The lifting capacity of a magnet is influenced by in practice key elements, according to their importance:

• Air gap between the magnet and the plate, because even a very small distance (e.g. 0.5 mm) can cause a drop in lifting force of up to 50%.
• Direction of applied force, because the maximum lifting capacity is achieved under perpendicular application. The force required to slide the magnet along the plate is usually several times lower.
• Thickness of the plate, as a plate that is too thin causes part of the magnetic flux not to be used and to remain wasted in the air.
• Material of the plate, because higher carbon content lowers holding force, while higher iron content increases it. The best choice is steel with high magnetic permeability and high saturation induction.
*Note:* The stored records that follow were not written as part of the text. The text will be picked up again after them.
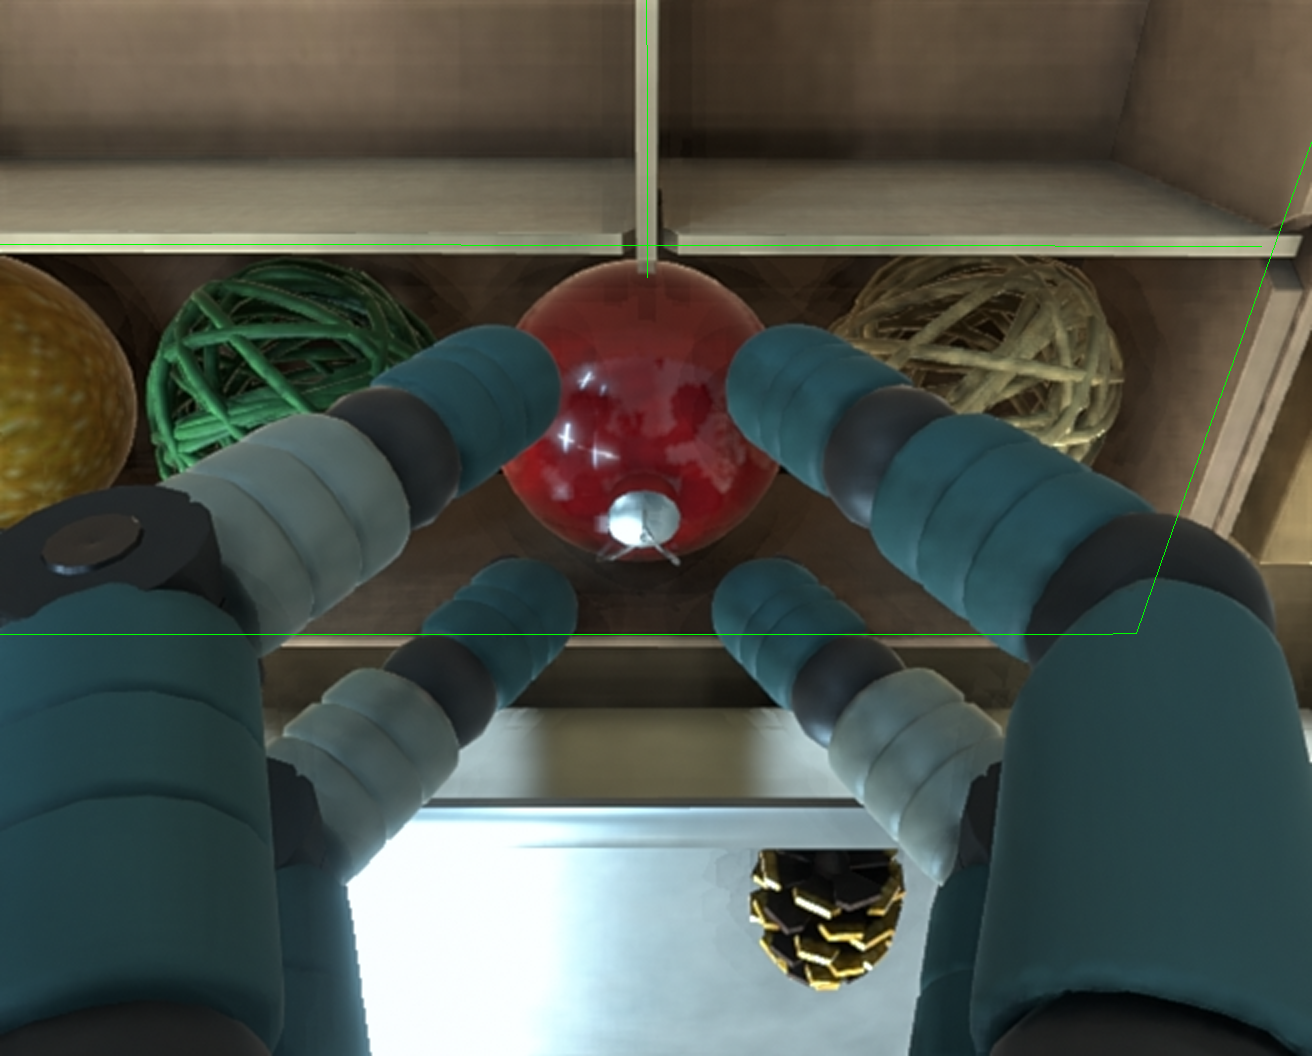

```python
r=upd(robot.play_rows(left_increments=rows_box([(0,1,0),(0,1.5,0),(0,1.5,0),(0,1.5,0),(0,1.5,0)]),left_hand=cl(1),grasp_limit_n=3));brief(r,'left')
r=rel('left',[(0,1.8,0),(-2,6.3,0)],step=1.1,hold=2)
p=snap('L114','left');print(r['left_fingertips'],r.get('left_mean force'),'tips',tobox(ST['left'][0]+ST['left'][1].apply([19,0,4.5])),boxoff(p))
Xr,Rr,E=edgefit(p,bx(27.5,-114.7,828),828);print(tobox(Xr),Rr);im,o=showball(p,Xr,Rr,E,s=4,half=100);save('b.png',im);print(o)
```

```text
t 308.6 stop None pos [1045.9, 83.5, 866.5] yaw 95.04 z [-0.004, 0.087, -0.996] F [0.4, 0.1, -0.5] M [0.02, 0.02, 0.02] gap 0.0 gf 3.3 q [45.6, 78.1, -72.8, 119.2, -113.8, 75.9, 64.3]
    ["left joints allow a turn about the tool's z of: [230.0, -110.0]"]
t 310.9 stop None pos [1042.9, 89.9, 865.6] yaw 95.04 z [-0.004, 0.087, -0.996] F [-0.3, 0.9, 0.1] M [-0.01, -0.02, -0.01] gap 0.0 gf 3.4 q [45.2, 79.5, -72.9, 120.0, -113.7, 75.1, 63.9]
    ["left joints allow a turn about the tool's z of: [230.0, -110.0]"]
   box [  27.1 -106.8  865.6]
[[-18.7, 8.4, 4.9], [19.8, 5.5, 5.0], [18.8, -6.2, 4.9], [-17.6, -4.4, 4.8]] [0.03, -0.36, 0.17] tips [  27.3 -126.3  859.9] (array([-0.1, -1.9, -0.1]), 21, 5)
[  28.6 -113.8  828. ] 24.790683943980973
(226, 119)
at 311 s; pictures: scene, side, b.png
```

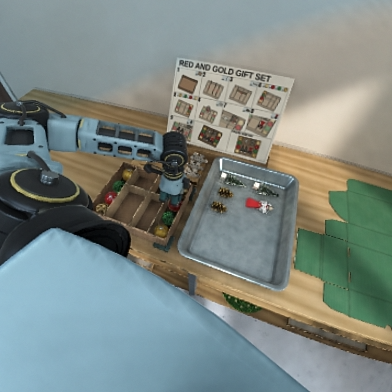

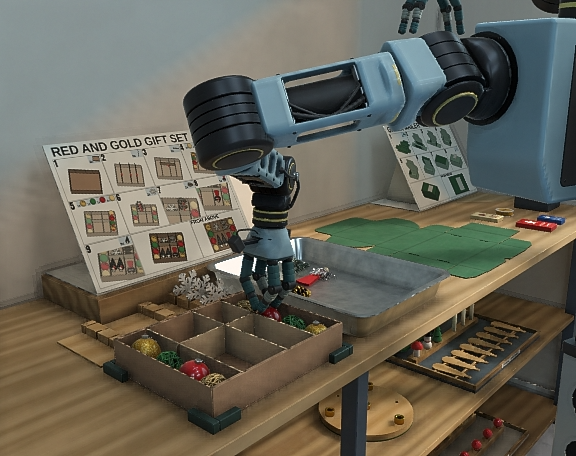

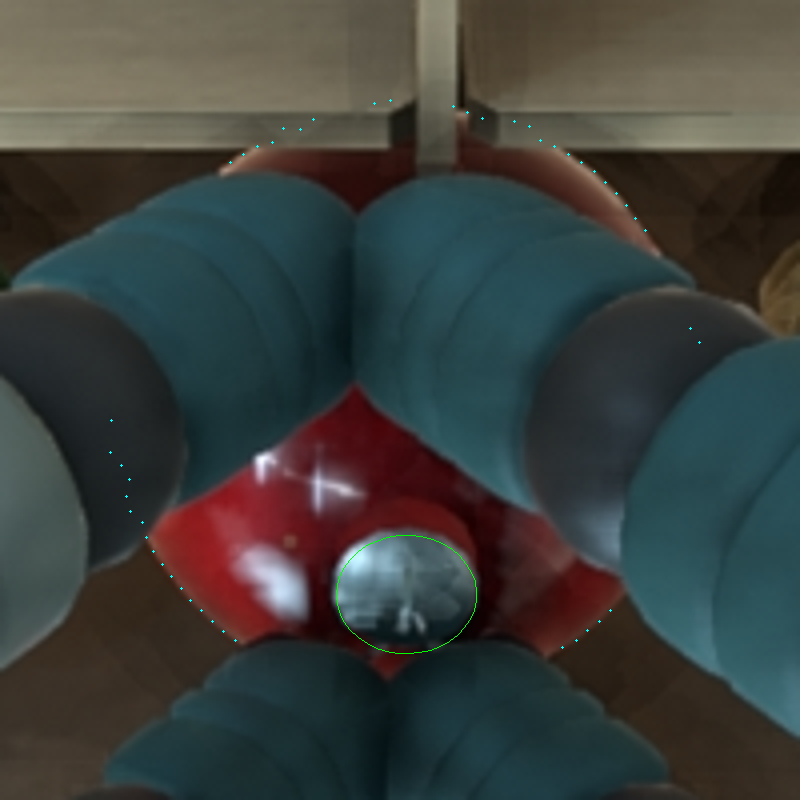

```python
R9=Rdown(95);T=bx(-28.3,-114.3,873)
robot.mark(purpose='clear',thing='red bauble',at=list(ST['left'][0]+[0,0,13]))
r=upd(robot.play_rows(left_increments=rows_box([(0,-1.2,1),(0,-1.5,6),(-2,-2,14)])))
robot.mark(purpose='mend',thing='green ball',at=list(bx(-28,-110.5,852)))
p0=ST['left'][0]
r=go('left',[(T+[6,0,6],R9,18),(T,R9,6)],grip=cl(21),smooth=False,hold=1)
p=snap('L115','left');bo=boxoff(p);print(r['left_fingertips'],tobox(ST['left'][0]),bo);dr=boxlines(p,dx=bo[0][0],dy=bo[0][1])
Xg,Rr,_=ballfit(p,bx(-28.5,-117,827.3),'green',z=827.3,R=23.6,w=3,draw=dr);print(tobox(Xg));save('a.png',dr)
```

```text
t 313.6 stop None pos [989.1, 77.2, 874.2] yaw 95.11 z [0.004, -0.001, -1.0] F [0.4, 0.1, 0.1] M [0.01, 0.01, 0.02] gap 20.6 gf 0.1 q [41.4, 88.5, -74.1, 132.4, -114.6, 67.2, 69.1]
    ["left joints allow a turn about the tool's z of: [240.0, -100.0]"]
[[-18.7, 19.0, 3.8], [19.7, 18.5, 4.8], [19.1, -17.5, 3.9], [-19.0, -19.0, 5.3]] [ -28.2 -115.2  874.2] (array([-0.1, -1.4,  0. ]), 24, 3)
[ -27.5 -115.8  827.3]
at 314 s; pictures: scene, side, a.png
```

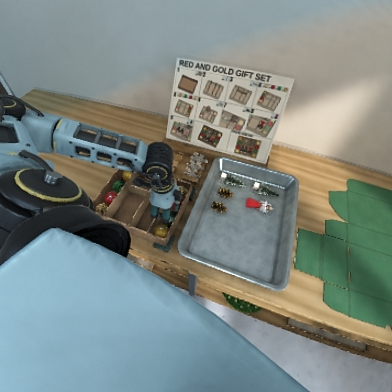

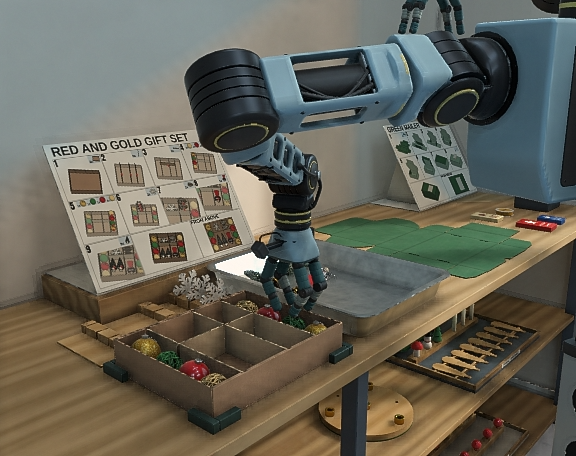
• Surface of the plate, because the more smooth and polished it is, the better the contact and consequently the greater the magnetic saturation.
• Operating temperature, since all permanent magnets have a negative temperature coefficient. This means that at high temperatures they are weaker, while at sub-zero temperatures they become slightly stronger.

* Holding force was checked on the plate surface of 20 mm thickness, when the force acted perpendicularly, however under parallel forces the holding force is lower. In addition, even a slight gap {between} the magnet’s surface and the plate lowers the lifting capacity.